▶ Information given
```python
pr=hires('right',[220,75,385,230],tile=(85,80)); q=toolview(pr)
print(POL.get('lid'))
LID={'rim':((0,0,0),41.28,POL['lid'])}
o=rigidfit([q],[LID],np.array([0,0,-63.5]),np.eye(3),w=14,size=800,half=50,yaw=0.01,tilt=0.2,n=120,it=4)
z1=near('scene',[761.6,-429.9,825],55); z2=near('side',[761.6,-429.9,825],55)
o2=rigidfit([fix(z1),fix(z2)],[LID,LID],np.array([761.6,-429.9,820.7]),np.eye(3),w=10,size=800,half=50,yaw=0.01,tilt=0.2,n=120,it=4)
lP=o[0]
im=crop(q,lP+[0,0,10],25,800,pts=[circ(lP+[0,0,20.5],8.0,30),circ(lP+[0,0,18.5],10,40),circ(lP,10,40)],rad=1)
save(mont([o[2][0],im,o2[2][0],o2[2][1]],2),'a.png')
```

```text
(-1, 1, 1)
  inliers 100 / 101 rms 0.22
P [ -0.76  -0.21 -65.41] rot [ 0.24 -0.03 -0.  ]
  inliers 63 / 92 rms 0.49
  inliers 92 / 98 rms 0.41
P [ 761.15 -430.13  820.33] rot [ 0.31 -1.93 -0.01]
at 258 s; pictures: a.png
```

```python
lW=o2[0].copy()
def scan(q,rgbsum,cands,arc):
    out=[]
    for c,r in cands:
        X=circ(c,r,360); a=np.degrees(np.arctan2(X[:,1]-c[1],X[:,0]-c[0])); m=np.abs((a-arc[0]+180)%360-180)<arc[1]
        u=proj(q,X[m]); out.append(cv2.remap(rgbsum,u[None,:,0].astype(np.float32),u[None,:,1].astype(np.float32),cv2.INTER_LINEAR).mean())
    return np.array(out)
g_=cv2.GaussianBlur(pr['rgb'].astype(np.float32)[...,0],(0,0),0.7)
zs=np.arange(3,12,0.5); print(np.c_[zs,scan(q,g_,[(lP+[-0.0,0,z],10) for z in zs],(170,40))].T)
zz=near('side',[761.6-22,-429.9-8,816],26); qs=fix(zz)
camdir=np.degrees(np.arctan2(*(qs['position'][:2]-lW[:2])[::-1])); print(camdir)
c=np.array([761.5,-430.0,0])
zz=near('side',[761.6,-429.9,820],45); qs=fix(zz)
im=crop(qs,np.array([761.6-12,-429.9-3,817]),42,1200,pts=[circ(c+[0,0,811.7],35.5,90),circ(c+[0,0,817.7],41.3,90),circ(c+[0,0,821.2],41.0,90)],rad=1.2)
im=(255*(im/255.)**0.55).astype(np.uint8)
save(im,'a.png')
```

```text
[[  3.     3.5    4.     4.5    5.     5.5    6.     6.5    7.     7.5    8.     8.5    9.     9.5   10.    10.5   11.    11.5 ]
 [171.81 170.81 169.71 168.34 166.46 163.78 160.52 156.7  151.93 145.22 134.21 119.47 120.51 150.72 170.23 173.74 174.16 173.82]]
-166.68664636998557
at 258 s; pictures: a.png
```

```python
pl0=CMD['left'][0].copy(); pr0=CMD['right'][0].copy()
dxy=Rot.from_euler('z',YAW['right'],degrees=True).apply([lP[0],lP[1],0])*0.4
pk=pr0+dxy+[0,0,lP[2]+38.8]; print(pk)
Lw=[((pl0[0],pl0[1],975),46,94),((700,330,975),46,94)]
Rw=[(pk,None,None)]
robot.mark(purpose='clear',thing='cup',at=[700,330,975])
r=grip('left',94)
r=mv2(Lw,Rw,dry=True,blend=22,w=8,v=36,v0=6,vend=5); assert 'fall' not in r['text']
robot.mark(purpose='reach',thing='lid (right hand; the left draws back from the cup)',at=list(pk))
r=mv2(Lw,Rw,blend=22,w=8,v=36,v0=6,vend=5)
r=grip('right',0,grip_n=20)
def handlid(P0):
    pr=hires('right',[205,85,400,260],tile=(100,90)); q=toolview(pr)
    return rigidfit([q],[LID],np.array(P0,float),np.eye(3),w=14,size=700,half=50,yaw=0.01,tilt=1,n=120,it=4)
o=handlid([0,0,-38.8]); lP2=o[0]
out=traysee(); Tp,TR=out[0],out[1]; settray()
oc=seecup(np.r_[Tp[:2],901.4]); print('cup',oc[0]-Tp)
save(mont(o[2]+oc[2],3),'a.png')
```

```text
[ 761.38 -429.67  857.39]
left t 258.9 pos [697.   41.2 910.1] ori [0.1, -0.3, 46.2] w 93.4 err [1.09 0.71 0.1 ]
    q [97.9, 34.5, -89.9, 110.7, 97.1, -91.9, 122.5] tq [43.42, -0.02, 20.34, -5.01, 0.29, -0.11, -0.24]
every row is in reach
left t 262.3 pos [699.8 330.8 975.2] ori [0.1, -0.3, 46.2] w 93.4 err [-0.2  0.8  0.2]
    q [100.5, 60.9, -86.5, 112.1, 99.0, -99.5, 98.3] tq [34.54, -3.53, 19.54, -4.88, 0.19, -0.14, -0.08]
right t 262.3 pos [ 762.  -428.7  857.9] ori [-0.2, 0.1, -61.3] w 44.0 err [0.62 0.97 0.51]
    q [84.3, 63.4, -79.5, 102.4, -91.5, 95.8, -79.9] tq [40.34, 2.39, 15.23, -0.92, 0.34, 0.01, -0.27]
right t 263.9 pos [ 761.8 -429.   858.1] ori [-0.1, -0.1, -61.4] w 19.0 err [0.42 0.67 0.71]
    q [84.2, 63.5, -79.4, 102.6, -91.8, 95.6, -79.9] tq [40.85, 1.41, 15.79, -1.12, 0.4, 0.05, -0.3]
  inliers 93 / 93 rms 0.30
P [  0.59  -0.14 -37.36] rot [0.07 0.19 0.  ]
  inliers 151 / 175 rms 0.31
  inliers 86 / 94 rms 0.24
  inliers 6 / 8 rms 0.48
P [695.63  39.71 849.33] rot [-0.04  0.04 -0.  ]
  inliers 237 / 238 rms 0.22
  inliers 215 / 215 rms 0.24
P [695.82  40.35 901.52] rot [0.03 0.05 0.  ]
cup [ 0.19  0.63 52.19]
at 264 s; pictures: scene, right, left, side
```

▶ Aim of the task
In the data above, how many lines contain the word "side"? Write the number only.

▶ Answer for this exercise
4